The MIND diet is a combination of the Mediterranean Diet and the DASH diet, focusing on foods that are beneficial for brain health. It emphasizes consuming green leafy vegetables, whole grains, nuts, berries, fish, poultry, olive oil, and wine in moderation while limiting red meat, butter, cheese, pastries, and fried or fast food.
How can the MIND diet help you live longer?
1. Rich in Antioxidants:
Many of the foods in the MIND diet are high in antioxidants, which help reduce inflammation and oxidative stress in the body. This can lower the risk of chronic diseases and contribute to a longer, healthier life.
2. Heart Health Benefits:
The MIND diet includes foods like fish and olive oil that are known to promote heart health. By improving cardiovascular function and reducing the risk of heart disease, this diet can increase longevity.
3. Brain-Boosting Nutrients:
Key components of the MIND diet, such as leafy greens, berries, and nuts, are rich in nutrients that support cognitive function and brain health. By nourishing your brain, you may reduce the risk of cognitive decline and enhance overall quality of life.

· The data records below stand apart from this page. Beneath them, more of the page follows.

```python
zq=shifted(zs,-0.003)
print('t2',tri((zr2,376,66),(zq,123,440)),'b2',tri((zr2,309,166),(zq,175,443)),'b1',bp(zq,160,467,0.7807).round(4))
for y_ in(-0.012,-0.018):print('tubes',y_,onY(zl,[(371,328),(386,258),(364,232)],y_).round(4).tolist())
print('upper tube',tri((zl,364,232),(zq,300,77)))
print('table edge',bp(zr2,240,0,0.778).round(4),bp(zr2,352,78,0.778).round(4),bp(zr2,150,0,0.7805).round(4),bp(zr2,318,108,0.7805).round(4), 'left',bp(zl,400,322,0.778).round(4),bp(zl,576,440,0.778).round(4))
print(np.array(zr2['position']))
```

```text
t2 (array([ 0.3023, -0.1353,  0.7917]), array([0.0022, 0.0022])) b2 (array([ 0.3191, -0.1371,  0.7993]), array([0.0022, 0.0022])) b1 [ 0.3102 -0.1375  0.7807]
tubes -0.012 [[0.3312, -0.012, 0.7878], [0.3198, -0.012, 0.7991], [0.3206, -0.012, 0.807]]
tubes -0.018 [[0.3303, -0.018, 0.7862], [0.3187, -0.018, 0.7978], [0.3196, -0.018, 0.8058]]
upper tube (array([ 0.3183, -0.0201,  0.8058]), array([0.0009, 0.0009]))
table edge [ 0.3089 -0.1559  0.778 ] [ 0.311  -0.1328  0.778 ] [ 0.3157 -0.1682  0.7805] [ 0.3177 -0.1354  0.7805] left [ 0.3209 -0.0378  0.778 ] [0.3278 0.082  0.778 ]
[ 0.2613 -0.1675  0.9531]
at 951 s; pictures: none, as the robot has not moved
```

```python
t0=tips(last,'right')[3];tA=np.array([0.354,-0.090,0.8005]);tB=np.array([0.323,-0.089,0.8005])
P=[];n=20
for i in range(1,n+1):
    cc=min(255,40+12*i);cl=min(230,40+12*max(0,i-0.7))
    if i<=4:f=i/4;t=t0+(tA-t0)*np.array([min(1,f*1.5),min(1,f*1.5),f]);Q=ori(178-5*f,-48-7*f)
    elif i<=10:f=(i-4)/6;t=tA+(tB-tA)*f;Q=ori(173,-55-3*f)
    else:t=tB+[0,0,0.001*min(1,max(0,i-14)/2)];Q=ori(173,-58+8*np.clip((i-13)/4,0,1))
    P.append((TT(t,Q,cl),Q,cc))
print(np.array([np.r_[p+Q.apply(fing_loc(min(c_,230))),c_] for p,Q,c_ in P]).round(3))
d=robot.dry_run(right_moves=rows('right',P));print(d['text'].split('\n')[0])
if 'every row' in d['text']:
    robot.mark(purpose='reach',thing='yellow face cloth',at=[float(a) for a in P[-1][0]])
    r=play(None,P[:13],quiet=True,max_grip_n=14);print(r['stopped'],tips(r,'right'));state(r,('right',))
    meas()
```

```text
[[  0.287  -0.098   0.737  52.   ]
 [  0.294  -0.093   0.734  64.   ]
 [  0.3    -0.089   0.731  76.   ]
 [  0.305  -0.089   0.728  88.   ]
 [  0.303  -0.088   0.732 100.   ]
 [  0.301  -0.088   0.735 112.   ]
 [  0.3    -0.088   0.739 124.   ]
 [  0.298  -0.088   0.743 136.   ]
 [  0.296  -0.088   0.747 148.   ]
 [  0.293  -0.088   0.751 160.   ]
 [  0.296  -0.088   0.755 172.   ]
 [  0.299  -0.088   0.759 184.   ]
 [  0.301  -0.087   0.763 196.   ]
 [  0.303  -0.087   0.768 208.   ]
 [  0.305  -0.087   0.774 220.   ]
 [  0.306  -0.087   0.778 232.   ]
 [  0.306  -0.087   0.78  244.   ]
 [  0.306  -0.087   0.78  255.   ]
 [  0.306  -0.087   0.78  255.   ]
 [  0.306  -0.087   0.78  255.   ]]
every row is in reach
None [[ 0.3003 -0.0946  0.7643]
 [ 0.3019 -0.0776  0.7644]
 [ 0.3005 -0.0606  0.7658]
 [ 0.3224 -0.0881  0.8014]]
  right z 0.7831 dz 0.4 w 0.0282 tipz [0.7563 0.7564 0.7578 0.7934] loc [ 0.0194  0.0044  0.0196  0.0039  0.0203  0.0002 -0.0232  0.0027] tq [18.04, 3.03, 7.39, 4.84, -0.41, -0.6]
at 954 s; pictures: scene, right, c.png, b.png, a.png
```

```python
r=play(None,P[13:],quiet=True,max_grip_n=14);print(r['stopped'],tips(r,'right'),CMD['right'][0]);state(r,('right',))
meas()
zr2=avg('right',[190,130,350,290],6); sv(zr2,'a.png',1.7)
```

What are some MIND diet foods that can help me live longer?
1. Berries:
Blueberries, strawberries, and other berries are packed with antioxidants and anti-inflammatory compounds that support brain health and overall well-being. Include a variety of berries in your diet for maximum benefits.
2. Leafy Greens:
Spinach, kale, and other leafy greens are rich in vitamins, minerals, and phytonutrients that promote brain function and reduce the risk of chronic diseases. Incorporate a mix of leafy greens into your meals regularly.
3. Nuts:
Walnuts, almonds, and other nuts are excellent sources of healthy fats, fiber, and antioxidants. They can help lower cholesterol levels and protect against heart disease, contributing to a longer, healthier life.
4. Whole Grains:
Foods like quinoa, brown rice, and oatmeal are high in fiber, vitamins, and minerals that support heart health and digestion. By choosing whole grains over refined grains, you can improve your overall well-being and longevity.
5. Fish:
Fatty fish like salmon, mackerel, and trout are rich in omega-3 fatty acids, which are essential for brain health and heart function. Including fish in your diet regularly can help reduce inflammation and lower the risk of chronic diseases, prolonging your life.